Ideas September 2, 2025

Russia's deficit funding: where will the money come from?

How they're going to cover the budget gap is fairly obvious — the National Wealth Fund (NWF) is nearly empty, and the Ministry of Finance probably doesn't want to touch the last liquid 3 trln (though it may have to, for one final big spend). OFZ ceiling is also limited: the more debt issued, the more interest has to be paid later, and at current rates this is already very expensive — quoting RBC: "in the next three years state debt servicing costs will keep rising. In 2025 — 3.18 trln RUB, in 2026 — 3.48 trln, in 2027 — 3.59 trln." These are official forecasts, and they're already huge: 3.5 trln just on interest, and the actual numbers will likely be higher.

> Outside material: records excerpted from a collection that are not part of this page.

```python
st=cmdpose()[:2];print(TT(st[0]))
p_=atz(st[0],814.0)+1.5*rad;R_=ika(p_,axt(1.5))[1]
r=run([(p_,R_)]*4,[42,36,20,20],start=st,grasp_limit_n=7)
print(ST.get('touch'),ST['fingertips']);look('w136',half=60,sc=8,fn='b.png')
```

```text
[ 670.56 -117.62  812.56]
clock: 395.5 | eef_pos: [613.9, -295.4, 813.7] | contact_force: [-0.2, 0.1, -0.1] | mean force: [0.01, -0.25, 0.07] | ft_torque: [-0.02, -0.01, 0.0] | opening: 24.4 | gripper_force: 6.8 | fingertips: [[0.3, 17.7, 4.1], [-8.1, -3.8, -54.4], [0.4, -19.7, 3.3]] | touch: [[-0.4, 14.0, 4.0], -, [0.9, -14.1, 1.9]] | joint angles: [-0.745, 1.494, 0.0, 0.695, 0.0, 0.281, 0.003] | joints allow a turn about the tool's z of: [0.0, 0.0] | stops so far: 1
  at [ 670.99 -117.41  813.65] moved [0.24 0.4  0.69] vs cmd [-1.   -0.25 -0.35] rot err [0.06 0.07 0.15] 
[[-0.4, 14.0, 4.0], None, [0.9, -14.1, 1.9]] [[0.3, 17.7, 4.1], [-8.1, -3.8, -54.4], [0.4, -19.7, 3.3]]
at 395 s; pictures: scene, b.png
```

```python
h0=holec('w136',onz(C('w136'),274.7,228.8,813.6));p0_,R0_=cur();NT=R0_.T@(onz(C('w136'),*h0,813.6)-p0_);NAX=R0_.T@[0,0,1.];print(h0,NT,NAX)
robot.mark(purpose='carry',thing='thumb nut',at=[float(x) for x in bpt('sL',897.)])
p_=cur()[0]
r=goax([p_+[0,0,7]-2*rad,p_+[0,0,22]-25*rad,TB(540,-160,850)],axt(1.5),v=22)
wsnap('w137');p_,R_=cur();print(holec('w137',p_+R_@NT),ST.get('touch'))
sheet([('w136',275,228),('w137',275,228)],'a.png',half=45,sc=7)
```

That leaves money printing, which will accelerate the already-high inflation. The rouble also has to be devalued (I'm honestly surprised it hasn't happened more). Meanwhile pressure is building on the central bank to cut rates — the current rate is essentially restrictive. Remember the 60 trln RUB sitting on deposits — that money will start moving once the rate cuts start or once people sense things are deteriorating. The external balance is still positive but trending down, which puts more pressure on the rouble. We're in for an interesting period.

And as a true patriot, I'm sitting up to my ears in US-listed assets denominated in foreign currency 🙂 — which is exactly what I've been saying for almost the entire history of this channel. Thanks for reading; hopefully the next post won't take six months!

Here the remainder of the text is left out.